En proclamant la première béatitude Jésus renverse la logique qui était à l’œuvre dans la plus grande partie de l’Ancien Testament, celle dans laquelle la vie éternelle n’avait pas encore été révélée. La richesse n’est plus un signe de la bénédiction divine, elle constitue au contraire un obstacle et une tentation sur le chemin qui mène à Dieu, car, pour citer Paul, la racine de tous les maux, c’est l’amour de l’argent. La première lecture nous aide à bien comprendre ce renversement opéré par Jésus à rebours des valeurs communément admises et de l’idée superficielle que nous pouvons nous faire de la réussite d’une vie humaine. Qu’est ce qui caractérise ceux que Jésus appelle les pauvres ? Béni soit l’homme qui met sa foi dans le Seigneur, dont le Seigneur est la confiance. Ils s’appuient sur Dieu comme sur un roc inébranlable. Le riche, lui, est tenté de s’appuyer sur l’assurance et le pouvoir que lui donnent ses richesses, donc sur lui-même : Maudit soit l’homme qui met sa foi dans un mortel, qui s’appuie sur un être de chair, tandis que son cœur se détourne du Seigneur.

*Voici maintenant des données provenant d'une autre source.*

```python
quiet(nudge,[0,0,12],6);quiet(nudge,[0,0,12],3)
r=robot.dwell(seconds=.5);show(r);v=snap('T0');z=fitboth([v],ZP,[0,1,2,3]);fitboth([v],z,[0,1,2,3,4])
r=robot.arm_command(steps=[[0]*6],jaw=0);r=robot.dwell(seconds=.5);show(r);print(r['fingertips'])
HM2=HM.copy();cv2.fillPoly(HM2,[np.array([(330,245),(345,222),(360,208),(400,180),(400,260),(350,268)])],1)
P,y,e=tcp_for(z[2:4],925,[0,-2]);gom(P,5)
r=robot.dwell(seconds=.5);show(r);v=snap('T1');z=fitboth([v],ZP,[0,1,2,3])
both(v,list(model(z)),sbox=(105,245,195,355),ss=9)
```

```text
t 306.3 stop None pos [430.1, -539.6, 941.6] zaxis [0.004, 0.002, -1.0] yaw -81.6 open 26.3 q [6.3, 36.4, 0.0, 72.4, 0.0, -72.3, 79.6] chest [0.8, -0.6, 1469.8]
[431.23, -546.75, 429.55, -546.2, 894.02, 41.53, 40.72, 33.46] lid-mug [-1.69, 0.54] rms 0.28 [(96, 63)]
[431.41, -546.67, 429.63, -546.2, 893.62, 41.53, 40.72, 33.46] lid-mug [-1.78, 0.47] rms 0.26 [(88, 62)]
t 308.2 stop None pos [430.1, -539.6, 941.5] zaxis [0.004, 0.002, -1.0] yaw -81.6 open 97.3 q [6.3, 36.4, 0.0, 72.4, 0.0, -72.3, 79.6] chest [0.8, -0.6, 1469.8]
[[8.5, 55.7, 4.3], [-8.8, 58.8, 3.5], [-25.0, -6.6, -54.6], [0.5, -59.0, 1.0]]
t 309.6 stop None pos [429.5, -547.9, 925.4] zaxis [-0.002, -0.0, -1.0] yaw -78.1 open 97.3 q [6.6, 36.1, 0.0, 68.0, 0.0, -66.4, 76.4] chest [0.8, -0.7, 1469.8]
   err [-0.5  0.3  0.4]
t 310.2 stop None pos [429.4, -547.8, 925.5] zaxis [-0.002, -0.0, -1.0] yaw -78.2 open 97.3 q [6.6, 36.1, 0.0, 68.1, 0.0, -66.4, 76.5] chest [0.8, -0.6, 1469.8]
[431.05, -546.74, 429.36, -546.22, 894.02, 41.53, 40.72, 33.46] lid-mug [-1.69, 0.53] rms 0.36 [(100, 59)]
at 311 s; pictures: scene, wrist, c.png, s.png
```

Les versions de Matthieu et de Luc se complètent admirablement bien. Chacune nous permet de comprendre la signification de la pauvreté évangélique louée par le Seigneur.

Heureux, vous les pauvres, chez saint Luc. La pauvreté, différente de la misère, évite à l’homme d’oublier sa vocation éternelle. Elle ne lui permet pas de se limiter à l’horizon de sa vie terrestre en s’installant dans le confort. Elle constitue un appel à l’humilité et à la compassion. Peut-être le nom contemporain de cette pauvreté est celui de sobriété. Le pauvre, ne serait-ce pas celui qui est sobre pour lui-même, capable de se priver et de refréner ses désirs tout en se montrant généreux pour les autres ?

Heureux les pauvres de cœur, chez saint Matthieu. La pauvreté matérielle ne suffit pas si le cœur n’est pas ouvert à l’amour de Dieu,  et au don de son Royaume. La pauvreté évangélique nous aide à mettre réellement notre foi et notre confiance en Dieu seul, source et origine de tout bien.